Publication year - 1998
Publication title -
anaesthesia
Language(s) - English
Resource type - Journals
SCImago Journal Rank - 1.839
H-Index - 117
eISSN - 1365-2044
pISSN - 0003-2409
DOI - 10.1046/j.1365-2044.1998.00521.x
Subject(s) - pethidine , medicine , visual analogue scale , anesthesia , caesarean section , nausea , surgery , pregnancy , analgesic , biology , genetics
We have investigated the addition of adrenaline to pethidine for patient‐controlled epidural analgesia after elective Caesarean section. In a randomised, double‐blind study, patients received patient‐controlled epidural analgesia for 24 h using pethidine 5 mgml −1 with adrenaline 5 μgml −1 (adrenaline group, n = 40) or pethidine 5 mgml −1 without adrenaline (plain group, n = 38).
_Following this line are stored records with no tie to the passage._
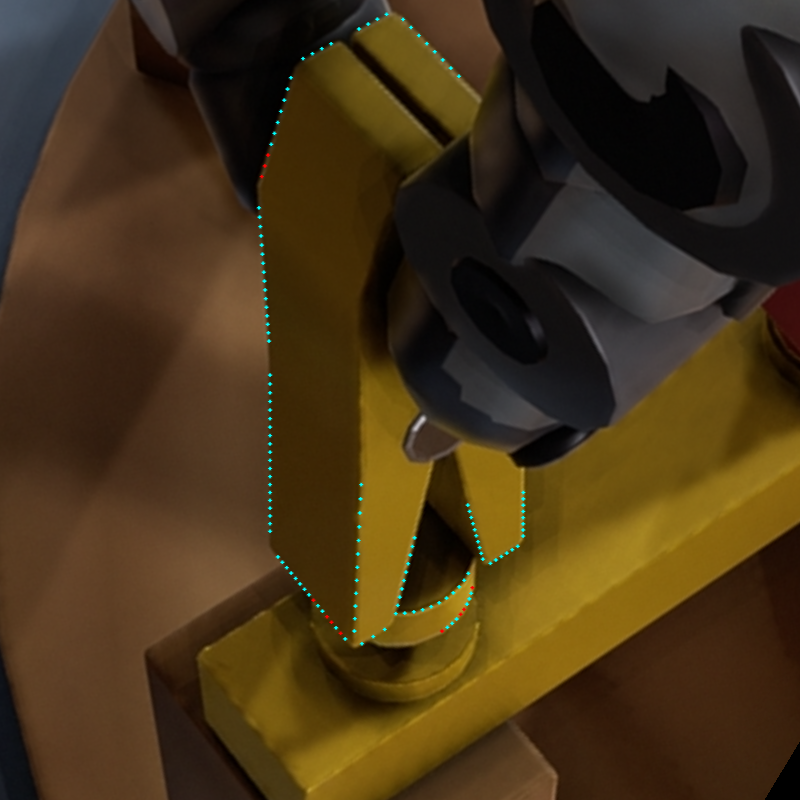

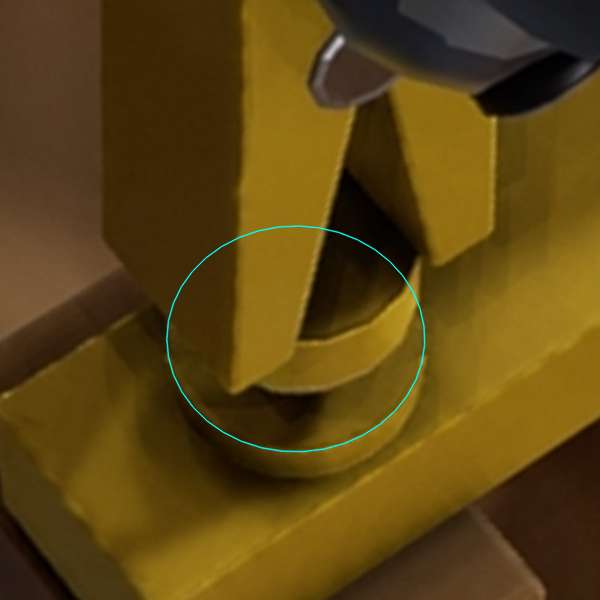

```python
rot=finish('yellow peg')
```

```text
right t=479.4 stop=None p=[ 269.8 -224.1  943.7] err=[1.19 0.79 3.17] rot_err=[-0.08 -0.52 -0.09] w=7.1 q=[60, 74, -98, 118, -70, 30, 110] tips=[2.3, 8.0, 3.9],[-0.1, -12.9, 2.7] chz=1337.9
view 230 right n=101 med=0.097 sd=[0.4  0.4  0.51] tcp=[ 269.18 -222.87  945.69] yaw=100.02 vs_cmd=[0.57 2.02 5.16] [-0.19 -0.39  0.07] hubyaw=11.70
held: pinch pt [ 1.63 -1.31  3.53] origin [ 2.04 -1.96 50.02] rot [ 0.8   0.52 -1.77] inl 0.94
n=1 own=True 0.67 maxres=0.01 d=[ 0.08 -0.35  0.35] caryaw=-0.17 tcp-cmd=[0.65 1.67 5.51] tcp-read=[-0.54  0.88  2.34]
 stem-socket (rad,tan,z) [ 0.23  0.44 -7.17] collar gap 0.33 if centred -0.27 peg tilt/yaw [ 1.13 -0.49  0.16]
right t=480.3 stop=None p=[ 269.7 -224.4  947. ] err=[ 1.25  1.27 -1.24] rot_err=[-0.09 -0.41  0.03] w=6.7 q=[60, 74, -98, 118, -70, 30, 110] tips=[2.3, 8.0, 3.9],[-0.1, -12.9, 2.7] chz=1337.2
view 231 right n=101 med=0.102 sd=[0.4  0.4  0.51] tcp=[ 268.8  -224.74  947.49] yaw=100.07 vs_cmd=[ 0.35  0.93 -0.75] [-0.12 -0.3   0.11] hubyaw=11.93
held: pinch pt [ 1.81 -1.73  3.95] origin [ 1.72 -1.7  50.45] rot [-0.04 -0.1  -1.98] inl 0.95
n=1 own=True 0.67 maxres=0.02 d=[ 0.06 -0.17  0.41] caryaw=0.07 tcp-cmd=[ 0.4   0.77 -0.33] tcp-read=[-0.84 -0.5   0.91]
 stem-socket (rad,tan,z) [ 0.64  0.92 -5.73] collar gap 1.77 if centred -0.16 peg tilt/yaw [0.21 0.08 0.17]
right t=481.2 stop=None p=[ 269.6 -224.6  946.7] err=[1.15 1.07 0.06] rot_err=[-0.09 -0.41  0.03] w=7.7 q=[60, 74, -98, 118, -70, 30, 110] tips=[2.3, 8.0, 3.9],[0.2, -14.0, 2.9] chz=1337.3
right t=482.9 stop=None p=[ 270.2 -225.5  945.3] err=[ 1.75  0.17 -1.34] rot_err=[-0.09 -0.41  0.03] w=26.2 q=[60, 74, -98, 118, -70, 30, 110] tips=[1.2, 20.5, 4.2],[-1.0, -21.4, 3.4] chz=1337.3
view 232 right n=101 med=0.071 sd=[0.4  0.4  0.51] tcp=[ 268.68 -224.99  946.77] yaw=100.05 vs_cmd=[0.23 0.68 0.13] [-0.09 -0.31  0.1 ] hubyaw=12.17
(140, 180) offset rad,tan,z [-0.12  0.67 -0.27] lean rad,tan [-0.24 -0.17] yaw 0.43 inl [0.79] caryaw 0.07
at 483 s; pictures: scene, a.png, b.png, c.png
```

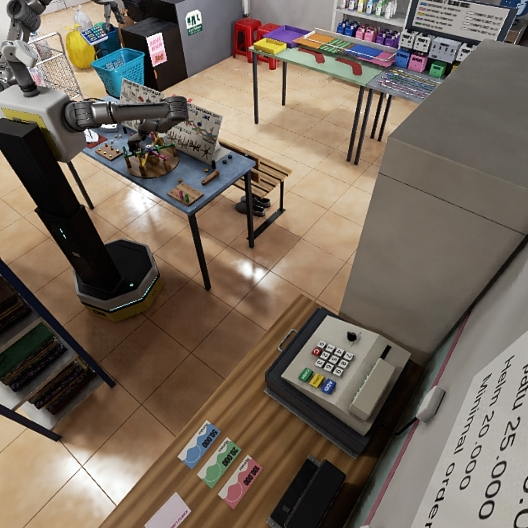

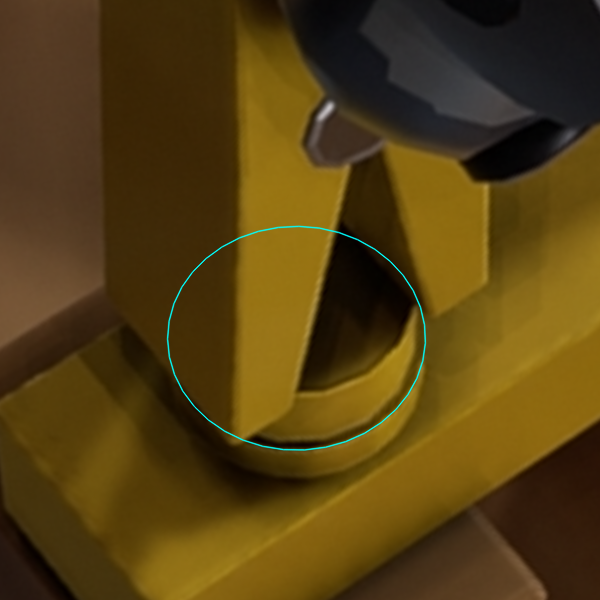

Visual analogue scale pain scores at rest and on coughing measured 2 h, 6 h and 24 h after surgery were similar between the two groups. There was a trend towards lower mean total consumption of pethidine in the adrenaline group (231.5 mg; SD 140.5 mg) compared with the plain group (289.5 mg; SD 139.5 mg; p = 0.071). Patients in the adrenaline group had higher visual analogue scale scores for nausea at 2 h and 24 h and higher scores for pruritus at 2 h compared with the plain group. Addition of adrenaline to pethidine for patient‐controlled epidural analgesia does not appear to have significant clinical advantages.